What is the input format for prediction? I used the main_evaluate_json.py to get output using the validation code. The output converts the numbers to "0's" and substrings are splitted and adds "##" to the prefix. Is is possible to get the actual text output from text_boxes key in input json?
I did change update_dict=True for evaluation and then commented the tokenization code where numbers are converted to 0's and replaced final string " ##" with "", which gives me the output somewhat. But why are we masking the data?
As suggested I updated the dict using main_dict_json.py with training data. Also updated the vocab.txt with new words.
If I change update_dict=False for evaluation I only get [UNK] for all words for both GT/INF.

This is a good question.

Since numbers have almost the same meaning in receipts, we convert numbers into zeros where only the length of the numbers are counted, e.g. "1234"→"0000", "55555"→"00000". Moreover, different combinations of numbers can formulate countless number of types to learn for the model, which is difficult.

All in all, the masking is to help the model focus on the most import target in our task, that is the length of the numbers.

If your task have specific requirement to the type of the numbers but rather the length of numbers, comment the related line of code for masking the numbers to 0s.

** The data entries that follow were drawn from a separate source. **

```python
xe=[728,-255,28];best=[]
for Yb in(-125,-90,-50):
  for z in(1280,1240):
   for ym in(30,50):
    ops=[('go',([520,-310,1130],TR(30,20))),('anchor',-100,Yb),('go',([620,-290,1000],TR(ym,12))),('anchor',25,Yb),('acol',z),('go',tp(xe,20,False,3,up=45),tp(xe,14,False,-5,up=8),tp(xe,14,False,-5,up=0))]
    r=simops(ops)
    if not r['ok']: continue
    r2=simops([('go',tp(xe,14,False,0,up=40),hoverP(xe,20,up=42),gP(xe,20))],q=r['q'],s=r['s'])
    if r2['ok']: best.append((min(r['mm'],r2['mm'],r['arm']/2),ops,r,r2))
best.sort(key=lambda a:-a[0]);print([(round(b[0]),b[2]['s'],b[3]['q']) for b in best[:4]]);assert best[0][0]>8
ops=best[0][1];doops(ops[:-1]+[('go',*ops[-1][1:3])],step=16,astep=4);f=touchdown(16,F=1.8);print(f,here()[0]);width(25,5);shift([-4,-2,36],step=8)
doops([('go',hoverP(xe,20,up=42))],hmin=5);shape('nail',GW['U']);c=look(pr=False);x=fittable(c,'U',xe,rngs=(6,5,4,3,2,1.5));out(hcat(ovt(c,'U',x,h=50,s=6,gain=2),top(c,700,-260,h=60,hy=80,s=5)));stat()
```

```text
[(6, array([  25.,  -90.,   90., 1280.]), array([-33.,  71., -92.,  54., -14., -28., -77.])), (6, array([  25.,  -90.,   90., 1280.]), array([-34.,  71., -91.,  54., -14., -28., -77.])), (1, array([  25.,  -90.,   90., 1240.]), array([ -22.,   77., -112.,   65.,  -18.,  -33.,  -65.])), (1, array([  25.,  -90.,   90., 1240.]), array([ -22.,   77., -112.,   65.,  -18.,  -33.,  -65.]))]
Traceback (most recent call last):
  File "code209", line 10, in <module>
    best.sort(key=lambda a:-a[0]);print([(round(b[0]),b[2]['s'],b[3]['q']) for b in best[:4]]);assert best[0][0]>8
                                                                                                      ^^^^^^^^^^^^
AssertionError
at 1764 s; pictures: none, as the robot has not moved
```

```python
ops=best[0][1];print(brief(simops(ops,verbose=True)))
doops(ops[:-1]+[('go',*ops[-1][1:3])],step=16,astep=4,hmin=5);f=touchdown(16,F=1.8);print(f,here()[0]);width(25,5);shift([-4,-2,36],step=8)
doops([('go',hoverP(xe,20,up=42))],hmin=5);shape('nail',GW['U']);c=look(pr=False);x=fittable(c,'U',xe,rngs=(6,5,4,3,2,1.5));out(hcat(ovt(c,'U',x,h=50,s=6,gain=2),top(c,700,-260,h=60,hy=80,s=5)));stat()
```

Thank you for your reply. Can you also explain how to get the original text after prediction?
The output still has tokenzied words with ## as prefix. I simply replaced it with space. Special characters are splitted separately which makes the output different from Ground Truth.
The bbox is also drawn and the input json didn't have the coordinates for the model generated output.
Do we have to pass the prediction to OCR again to get the original text?
As @Neelesh1121 mentioned the accuracy is less because of that. If you have used the 0's and ## in your code, can you please share us the prediction code?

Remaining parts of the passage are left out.